Prospect for precision measurements of MW+ -MW- & MW at the LHC: Shortcuts revisited

TL;DR

This paper critically reviews the feasibility of measuring the W boson mass at the LHC with 10 MeV precision, proposing a dedicated measurement program involving auxiliary experiments and strategies to control systematic uncertainties.

Contribution

It introduces a novel measurement program with specific strategies and auxiliary experiments to achieve high-precision W boson mass measurements at the LHC.

Findings

Proposed auxiliary measurements to improve experimental control.

Strategies to measure W+ and W- masses with 10 MeV precision.

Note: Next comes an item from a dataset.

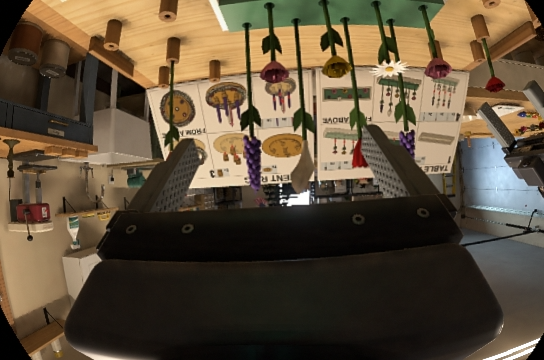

Evaluation based on large simulated datasets.

Abstract

The claim that the W boson mass might be measured at the LHC with a precision of O(10 MeV) is critically reviewed. It is argued that such a precision cannot be achieved, unless a dedicated measurement program, specific to the LHC is pursued. We propose such a program. Its main target is to significantly improve the experimental control of the relative polarisation of the W+, W- and Z bosons. We propose to achieve this goal either by running dedicated isoscalar beams at the LHC or by running, in parallel to the standard p-p collision program, a dedicated muon scattering "LHC-support-experiment" at the CERN SPS. One of these auxiliary measurements is necessary for the "precision measurement program" at the LHC, but not sufficient. It must be followed by dedicated measurement strategies which are robust with respect to both the systematic measurement uncertainties and to the perturbative and non-perturbative QCD effects. We propose such strategies and evaluate their precision. At the LHC, contrary to the Tevatron case, both the masses of the W+ and of the W- bosons must be measured with high precision. In this context, we propose and evaluate LHC dedicated strategies to measure the difference of the masses of the W+ and W- bosons and of the absolute mass of the W boson assuming both masses are equal. We show how one can overcome the obstacles in measuring the masses of W+ and W- to a precision of 10 MeV. We present a detailed evaluation of the precision of the proposed methods based on the studies of a large, O(10^11), sample of simulated W and Z production events.